How Brokers Can Capitalize on Cannabis Regulations
From Marijuana Medical Access Regulations (MMAR), Marijuana for Medical Purposes Regulations (MMPR), Access to Cannabis for Medical Purposes Regulation (ACMPR) to the recently passed Cannabis Act, cannabis regulation in Canada has gone through a lot.
The Cannabis Act allows for legal recreational marijuana possession and use – permitting individuals to use and possess fresh and dried cannabis, cannabis oils, as well as seeds and plants for personal cultivation.
But the story does not end with the successful legalization of recreational cannabis, as this brings forth new business risks that brokers can capitalize on. In a webinar called “Capitalizing on Cannabis: An In-Depth Conversation,” insurance experts discussed what brokers should know to insure their clients in the cannabis industry.
What are the emerging risks to watch out for?
The legalization of cannabis retail sale comes with a number of restrictions and requirements that retailers must comply with to avoid liability and stay in business. Jill Shore, a lawyer at Dolden Wallace Folick LLP, explained the risks associated with these legal requirements.
A major responsibility of retailers is prohibiting the sale of cannabis to minors. Minors are not allowed entry into retail stores, and retailers are required to take proactive steps to prevent sales to minors, such as verifying customers’ age by ID. If they cannot demonstrate being able to do so, they can be held liable for allowing a minor into the store or selling to a minor.
Another potential risk facing retailers is third party liability arising from bodily injury or property damage claims arising from the actions of intoxicated persons. Most provincial regulations will prohibit the sale of cannabis to intoxicated persons. As such, it will be important for all retail employees to be trained to recognize the signs of impairment of all types (not just impairment by cannabis), as well as for retailers to enforce policies and procedures that employees will follow to prevent the risk of selling cannabis to intoxicated persons.
Retailers also face potential privacy risks due to some security and record-keeping requirements. The use of security cameras is one. Various privacy commissioners have issued guidance documents on how to avoid violating privacy rights when using security cameras – brokers should look at those guidelines. On the record-keeping side, retailers are required to keep records of incidents occurring in retail areas, and in those records will be the personal information of people who have been affected or involved in the incidents.
There are also risks associated with the changing and evolving regulatory landscape. As such, retailers will need to keep on top of legislative amendments affecting the cannabis industry.
And aside from the risks discussed above, there are also risks of product recall. If contaminated products reach the distribution stream, licensed producers, wholesalers, distributors, and retailers will need to track the source of those products and grant all relevant parties access to that information to be able to identify which products need to be withdrawn. On the licensed producers’ end, they are required to employ good production practices and implement quality control procedures, including the conducting of tests on products for microbial and chemical contaminants, shelf life and content of active ingredients. If the tests result in the identification of contaminants and other product defects, the need for product recall will arise.

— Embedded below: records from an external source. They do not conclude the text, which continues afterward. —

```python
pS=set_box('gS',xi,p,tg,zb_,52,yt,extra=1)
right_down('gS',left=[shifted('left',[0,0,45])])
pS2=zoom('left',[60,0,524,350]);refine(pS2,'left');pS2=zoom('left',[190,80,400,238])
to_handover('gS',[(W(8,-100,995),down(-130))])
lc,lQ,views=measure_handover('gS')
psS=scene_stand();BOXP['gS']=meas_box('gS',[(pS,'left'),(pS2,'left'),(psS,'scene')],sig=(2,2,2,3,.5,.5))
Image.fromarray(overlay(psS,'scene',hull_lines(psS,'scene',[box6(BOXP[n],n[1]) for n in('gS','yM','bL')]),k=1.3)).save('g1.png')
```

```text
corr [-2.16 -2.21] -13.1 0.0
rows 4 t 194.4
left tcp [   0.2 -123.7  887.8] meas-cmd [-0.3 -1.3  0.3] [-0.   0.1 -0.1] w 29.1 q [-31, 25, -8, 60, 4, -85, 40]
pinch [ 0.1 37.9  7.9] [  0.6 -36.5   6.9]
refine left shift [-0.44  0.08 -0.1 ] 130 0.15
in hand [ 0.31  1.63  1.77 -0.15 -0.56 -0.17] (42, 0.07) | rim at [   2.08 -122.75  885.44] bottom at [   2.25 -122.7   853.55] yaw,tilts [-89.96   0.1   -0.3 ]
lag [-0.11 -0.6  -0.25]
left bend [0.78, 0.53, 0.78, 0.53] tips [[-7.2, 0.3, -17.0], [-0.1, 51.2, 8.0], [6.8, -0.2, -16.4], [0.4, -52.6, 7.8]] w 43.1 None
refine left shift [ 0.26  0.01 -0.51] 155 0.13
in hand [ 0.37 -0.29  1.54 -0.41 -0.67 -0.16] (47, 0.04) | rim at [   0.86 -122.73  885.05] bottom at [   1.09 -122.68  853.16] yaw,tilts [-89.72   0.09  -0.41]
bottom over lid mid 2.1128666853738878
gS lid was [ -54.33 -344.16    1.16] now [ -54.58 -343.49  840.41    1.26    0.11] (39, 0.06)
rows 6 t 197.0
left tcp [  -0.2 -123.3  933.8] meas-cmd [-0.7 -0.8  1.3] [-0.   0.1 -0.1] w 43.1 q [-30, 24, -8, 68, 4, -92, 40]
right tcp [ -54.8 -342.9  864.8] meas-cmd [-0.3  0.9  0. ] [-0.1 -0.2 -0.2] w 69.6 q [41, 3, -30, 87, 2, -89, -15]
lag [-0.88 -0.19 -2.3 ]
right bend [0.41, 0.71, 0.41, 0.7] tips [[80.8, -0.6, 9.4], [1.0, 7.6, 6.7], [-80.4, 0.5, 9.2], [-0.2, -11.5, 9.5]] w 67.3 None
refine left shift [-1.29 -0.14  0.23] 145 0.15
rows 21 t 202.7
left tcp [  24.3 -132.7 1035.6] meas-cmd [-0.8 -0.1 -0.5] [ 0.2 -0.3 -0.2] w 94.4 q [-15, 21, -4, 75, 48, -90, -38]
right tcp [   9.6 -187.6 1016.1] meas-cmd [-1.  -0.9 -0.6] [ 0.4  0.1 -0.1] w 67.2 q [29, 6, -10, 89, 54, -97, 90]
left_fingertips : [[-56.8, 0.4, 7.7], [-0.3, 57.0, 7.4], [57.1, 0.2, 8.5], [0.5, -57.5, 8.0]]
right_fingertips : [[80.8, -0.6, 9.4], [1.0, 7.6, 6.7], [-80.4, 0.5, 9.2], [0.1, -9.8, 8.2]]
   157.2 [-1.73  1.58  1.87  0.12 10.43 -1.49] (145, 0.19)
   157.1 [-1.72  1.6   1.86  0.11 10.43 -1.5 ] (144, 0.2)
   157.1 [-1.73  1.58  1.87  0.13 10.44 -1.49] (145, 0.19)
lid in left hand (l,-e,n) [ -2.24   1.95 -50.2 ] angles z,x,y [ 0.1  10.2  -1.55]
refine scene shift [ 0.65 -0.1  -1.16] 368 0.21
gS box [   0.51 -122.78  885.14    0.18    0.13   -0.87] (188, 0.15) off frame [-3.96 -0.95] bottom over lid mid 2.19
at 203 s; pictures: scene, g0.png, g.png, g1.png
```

What are the complexities to consider when insuring licensed producers?
Carlos Centeno, branch manager of Cansure’s Toronto outpost, enumerated the key aspects to consider when addressing coverage complexities. One consideration is the breakdown of the elements of the balance sheet into inventory and biological assets. Dried marijuana and oil extracts in millilitres can be considered under inventory. Meanwhile, the biological assets can include plant, flower and vegetary state (sometimes with the maximum valuation of grams per plant), in addition to clones, seeds, and seedlings.
Another aspect to consider is the proper breakdown between medical and non-medical/recreational assets. Current product liability coverage might not respond to recreational cannabis.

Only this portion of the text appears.